There are a number of problems with mainstream macro-economics so fundamental that they require the slate to be wiped clean and the enterprise begun from scratch. Here is an incomplete (but growing) list of knockout issues with the conventional approach.
Economics can’t describe the Business Cycle Economics’ first assumptions prevent it from explaining its central phenomenon. The first question of the economy is the nature of the business cycle. Economics has no useful theory of the business cycle. In fact, since Walras (100 years) it has been impossible for economics to generate a theory of business cycle because it assumes that the economy is an equilibrium system. An equilibrium system can not self-generate cycles of any kind. link
Economics can’t describe the Global Financial Crisis The most widely used economic models in the run up to the GFC did not contain banks or a financial sector. That is to say that the models used by economists could not describe the most significant economic phenomenon of the last 50 years. Rather than discard their discredited theory economists have added a series of fiddle factors in an attempt to hide their failure. These models are still widely taught. link
Economists don’t understand the relationship between their models and the real world Economists believe that only universal economic models can be scientific. Attempts to create these models require assumptions that are known to be false. But followers of this approach believe so strongly in the premise that there can be no science of economics if there is no one universal model, they prefer to accept false assumptions as an approximation to the truth. The removal of the essential constraint of realism has turned economics away from the search for truth. link
Economics uses an invalid methodology Following Milton Friedman, economists have adopted the methodological assumption “the more significant the theory, the more unrealistic the assumptions”. This sometimes called the F-twist. In practice “unrealistic” means false.

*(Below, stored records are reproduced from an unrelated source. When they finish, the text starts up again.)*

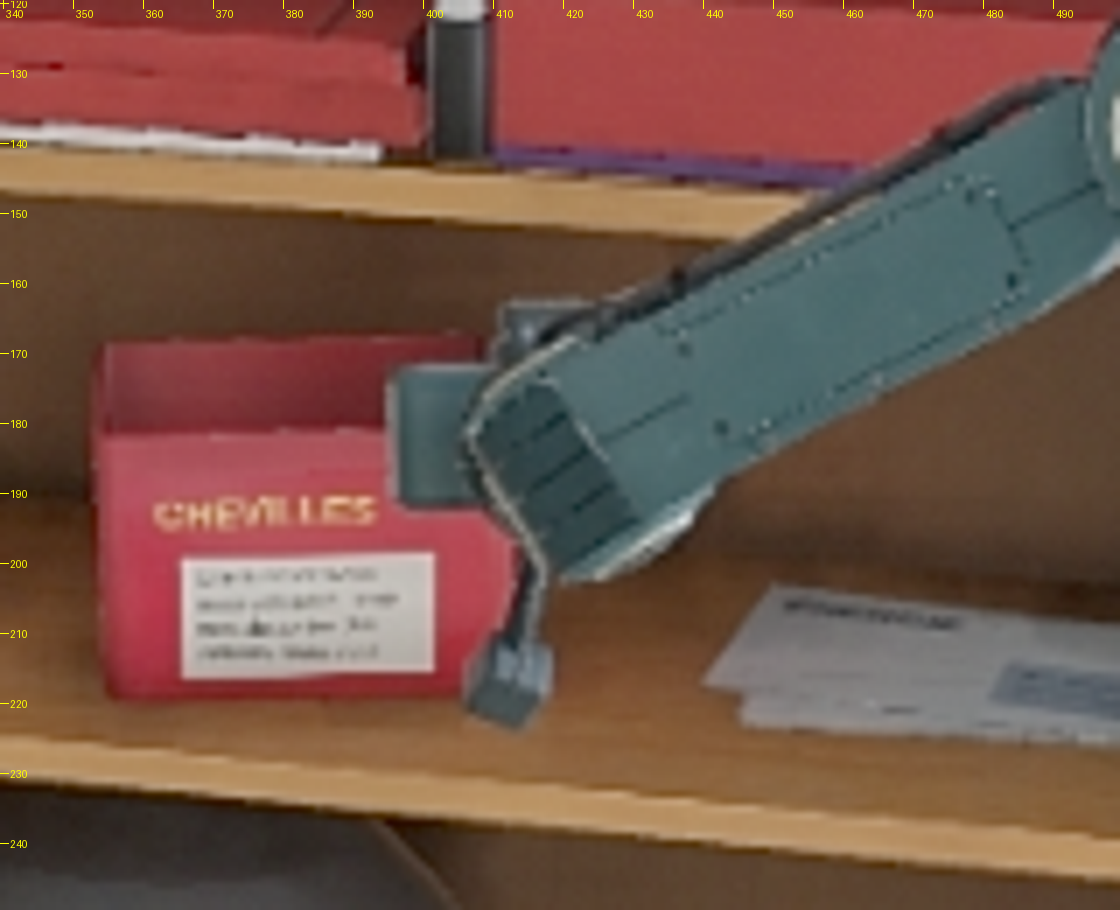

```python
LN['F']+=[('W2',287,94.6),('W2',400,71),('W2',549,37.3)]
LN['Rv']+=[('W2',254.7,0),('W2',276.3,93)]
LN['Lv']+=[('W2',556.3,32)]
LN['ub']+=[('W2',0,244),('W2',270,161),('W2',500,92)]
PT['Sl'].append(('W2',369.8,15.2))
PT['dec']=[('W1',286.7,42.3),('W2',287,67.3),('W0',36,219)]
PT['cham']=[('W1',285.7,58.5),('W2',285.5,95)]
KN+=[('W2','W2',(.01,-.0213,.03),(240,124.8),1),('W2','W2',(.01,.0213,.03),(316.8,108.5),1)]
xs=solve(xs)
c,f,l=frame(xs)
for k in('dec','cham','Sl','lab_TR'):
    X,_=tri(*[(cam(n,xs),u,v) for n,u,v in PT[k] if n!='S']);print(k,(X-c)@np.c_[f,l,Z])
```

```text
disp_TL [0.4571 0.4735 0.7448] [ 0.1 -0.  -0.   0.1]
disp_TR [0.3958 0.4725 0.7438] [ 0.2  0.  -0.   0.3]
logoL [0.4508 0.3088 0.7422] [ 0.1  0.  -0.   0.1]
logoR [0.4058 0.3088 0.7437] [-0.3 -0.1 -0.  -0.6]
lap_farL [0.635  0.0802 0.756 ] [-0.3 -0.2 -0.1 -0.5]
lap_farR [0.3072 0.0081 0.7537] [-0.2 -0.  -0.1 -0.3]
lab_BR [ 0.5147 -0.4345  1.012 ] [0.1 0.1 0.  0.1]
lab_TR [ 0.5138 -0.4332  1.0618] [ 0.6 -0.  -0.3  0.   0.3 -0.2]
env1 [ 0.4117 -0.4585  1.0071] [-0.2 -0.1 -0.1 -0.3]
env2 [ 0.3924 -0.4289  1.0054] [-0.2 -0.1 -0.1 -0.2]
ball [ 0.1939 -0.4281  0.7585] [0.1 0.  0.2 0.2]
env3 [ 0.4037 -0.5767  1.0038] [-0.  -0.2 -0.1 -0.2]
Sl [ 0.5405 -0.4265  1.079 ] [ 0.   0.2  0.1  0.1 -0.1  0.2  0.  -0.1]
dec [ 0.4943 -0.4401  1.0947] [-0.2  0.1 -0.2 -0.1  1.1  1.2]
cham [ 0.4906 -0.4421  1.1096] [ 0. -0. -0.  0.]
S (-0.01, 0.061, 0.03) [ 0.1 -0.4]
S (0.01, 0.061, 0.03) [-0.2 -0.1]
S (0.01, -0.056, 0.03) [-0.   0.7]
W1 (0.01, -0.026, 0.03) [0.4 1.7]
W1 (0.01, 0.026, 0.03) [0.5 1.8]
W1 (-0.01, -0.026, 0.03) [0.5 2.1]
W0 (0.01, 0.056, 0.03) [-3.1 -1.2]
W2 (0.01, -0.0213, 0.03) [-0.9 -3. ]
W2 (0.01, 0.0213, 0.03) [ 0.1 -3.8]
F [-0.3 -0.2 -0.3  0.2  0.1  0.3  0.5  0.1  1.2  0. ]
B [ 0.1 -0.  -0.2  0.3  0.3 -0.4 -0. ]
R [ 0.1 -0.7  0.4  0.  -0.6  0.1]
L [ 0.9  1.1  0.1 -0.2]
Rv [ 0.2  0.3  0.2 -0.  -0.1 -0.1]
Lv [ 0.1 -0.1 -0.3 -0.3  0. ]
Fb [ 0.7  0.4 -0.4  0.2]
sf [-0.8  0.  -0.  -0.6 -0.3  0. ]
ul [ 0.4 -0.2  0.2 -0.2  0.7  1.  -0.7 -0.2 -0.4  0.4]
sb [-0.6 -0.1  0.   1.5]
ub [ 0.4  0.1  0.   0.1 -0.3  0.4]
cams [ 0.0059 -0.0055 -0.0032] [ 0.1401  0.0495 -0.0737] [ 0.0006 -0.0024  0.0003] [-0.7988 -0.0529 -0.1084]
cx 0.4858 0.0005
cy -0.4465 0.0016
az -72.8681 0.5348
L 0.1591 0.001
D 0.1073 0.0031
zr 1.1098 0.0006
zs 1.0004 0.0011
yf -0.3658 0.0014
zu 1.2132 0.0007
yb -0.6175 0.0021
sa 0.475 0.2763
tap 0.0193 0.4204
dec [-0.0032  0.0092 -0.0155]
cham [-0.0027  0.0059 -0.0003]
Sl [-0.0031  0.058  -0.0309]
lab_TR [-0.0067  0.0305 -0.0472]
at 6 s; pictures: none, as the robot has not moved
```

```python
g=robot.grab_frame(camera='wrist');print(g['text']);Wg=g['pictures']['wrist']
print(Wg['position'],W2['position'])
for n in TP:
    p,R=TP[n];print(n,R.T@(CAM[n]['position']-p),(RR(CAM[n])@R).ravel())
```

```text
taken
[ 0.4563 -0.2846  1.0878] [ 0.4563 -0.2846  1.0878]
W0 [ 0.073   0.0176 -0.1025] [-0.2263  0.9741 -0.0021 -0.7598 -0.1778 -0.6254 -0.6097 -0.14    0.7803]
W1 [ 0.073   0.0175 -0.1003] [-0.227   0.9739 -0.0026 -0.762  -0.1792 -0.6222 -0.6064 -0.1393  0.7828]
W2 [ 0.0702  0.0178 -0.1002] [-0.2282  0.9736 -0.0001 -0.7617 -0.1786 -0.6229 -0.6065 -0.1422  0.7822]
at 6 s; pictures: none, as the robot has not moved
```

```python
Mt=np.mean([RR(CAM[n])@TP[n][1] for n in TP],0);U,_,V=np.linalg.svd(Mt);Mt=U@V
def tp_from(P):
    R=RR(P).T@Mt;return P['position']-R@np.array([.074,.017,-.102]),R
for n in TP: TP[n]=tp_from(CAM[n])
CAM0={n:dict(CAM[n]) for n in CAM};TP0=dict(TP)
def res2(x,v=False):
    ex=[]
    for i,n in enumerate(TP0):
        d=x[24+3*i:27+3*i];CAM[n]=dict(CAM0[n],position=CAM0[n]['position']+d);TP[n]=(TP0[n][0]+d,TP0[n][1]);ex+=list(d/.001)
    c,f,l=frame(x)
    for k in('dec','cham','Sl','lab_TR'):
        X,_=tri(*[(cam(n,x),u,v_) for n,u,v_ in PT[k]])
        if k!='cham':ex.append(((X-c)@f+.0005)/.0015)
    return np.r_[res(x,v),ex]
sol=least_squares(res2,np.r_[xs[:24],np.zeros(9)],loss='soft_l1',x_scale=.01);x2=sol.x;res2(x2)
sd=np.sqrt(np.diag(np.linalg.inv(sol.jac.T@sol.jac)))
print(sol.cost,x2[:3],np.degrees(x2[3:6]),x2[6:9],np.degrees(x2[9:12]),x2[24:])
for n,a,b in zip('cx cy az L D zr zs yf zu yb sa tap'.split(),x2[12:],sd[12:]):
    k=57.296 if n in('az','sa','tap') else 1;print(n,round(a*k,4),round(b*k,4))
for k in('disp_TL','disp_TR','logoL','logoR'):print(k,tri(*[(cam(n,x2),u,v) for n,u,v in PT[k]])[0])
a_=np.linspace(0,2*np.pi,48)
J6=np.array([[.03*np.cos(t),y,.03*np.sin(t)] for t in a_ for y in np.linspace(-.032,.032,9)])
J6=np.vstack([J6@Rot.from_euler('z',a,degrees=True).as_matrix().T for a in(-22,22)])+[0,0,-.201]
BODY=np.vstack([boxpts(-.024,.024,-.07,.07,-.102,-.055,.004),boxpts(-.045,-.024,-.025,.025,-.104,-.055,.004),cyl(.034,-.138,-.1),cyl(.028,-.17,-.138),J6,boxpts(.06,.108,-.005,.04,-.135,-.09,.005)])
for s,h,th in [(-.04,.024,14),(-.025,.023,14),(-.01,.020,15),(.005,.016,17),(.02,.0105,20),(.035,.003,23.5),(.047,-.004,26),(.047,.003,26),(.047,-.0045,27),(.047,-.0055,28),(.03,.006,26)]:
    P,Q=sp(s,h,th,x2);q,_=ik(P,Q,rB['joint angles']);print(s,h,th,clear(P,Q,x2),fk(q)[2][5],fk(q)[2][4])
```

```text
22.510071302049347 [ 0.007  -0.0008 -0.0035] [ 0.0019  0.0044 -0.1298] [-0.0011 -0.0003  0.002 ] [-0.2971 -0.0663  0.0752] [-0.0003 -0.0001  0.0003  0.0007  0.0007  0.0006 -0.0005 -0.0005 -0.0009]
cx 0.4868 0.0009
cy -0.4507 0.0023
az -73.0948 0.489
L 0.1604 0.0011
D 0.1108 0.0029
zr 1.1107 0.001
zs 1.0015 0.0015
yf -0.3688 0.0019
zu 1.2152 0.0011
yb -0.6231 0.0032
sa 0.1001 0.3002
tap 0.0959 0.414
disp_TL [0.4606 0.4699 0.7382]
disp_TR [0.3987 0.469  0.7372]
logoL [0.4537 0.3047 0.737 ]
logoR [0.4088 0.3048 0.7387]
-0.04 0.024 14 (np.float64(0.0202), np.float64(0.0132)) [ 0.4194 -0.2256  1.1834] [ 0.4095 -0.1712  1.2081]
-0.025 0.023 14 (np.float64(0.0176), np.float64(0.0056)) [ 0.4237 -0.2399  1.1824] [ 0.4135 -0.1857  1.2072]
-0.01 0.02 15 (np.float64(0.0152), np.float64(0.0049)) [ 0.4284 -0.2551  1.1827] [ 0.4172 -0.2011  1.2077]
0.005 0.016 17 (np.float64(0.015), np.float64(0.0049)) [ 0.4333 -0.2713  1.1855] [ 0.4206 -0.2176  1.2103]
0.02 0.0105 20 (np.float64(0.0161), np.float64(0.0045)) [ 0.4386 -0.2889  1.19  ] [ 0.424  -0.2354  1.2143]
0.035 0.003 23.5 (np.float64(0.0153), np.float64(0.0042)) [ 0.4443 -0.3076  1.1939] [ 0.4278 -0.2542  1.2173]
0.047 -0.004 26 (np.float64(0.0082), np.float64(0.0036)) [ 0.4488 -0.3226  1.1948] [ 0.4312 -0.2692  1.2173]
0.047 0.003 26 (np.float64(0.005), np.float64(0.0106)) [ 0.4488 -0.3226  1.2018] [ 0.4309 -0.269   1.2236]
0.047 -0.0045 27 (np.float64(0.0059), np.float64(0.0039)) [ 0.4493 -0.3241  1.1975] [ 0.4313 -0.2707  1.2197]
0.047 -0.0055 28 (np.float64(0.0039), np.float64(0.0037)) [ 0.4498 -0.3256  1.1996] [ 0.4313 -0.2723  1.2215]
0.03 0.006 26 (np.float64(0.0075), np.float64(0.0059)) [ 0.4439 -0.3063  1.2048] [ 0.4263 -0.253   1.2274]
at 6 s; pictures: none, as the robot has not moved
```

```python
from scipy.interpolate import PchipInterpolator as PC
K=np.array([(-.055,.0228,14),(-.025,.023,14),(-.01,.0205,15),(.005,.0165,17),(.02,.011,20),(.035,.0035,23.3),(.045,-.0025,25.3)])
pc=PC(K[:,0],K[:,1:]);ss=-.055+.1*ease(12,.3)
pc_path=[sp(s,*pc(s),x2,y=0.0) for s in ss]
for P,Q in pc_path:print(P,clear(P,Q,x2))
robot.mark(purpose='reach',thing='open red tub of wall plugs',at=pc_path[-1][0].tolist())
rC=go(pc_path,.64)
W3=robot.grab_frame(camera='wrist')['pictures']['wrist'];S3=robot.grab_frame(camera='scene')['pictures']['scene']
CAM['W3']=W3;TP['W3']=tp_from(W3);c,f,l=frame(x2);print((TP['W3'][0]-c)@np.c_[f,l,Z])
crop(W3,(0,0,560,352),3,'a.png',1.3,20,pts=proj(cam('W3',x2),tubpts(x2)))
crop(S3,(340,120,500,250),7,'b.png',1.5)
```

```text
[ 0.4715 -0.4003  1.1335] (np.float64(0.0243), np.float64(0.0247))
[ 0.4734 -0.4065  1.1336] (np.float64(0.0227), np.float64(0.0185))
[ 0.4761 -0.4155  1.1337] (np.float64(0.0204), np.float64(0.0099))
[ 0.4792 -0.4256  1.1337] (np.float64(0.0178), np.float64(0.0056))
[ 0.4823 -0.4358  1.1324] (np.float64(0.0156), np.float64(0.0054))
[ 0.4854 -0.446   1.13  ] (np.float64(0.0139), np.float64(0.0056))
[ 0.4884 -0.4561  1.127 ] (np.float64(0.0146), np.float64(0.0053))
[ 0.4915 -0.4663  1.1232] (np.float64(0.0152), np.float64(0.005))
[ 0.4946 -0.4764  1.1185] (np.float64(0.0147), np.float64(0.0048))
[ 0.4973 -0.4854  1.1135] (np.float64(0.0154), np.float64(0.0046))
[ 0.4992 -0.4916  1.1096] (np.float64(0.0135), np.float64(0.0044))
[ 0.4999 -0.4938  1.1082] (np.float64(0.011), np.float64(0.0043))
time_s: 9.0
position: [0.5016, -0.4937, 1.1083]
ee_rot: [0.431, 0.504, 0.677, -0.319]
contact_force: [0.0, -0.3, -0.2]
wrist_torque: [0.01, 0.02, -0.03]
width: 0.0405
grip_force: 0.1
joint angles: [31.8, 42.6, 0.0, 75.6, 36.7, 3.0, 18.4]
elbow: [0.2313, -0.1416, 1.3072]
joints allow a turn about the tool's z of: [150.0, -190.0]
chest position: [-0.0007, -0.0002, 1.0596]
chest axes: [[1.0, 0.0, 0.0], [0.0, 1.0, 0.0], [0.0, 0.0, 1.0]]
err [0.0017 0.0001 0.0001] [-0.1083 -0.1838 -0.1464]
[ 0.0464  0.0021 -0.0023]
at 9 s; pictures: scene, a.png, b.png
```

Economics actively prefer theories with false premises over true ones. If a theory with false premises produces outputs that can be construed to match observed values the theory is thought to be confirmed. Macroeconomists simply “do not care about facts”. link
Economics makes assumptions that break the most basic scientific laws Economists have little understanding of the nature of science and use methods that a physicist would laugh at. In particular, economics uses the wrong mathematics because it misidentifies the nature of the economy as a system. For the system to be as described it’s defining characteristic would be entropy – the trend towards less order, complexity and structure over time. The truth is precisely the opposite. link
Economists are fixated on discredited 19th century science There are many examples of anachronism in economics. For instance there is a bizarre interest in strong reductionism. It is inexplicably thought to be scientific although the physical sciences abandoned the idea before contemporary scientists were born. Not one engineer, chemist or biologist believes their science to be applied particle physics. Strong reductionism denies what philosophy and science call emergence. Emergent properties are essential to all physical phenomena at the visible level, and all social phenomena, including those studied by economists. link
Economists can establish no clear links between their models and observation As models become more complex it gets ever more difficult to connect them to actual observations. This is known as the Identification Problem. Consider for instance an equilibrium model be comprised of two equations – one for the demand curve and one for the supply curve. Observations of pairs of quantities of supply and prices in the market can not, of themselves, validate that theory. It isn’t possible to determine whether it is the supply or demand curve that is moving. link
It is very difficult to make reliable inferences about causality from the observation of variables that are part of a simultaneous system. In practice its heads economics wins tails we lose. In 2003 Robert Lucas said “macroeconomics … has succeeded: Its central problem of depression prevention has been solved”. In 2008 he said that the success of macro-economics had nothing to do with depressions – economics predicted that such events cannot be predicted.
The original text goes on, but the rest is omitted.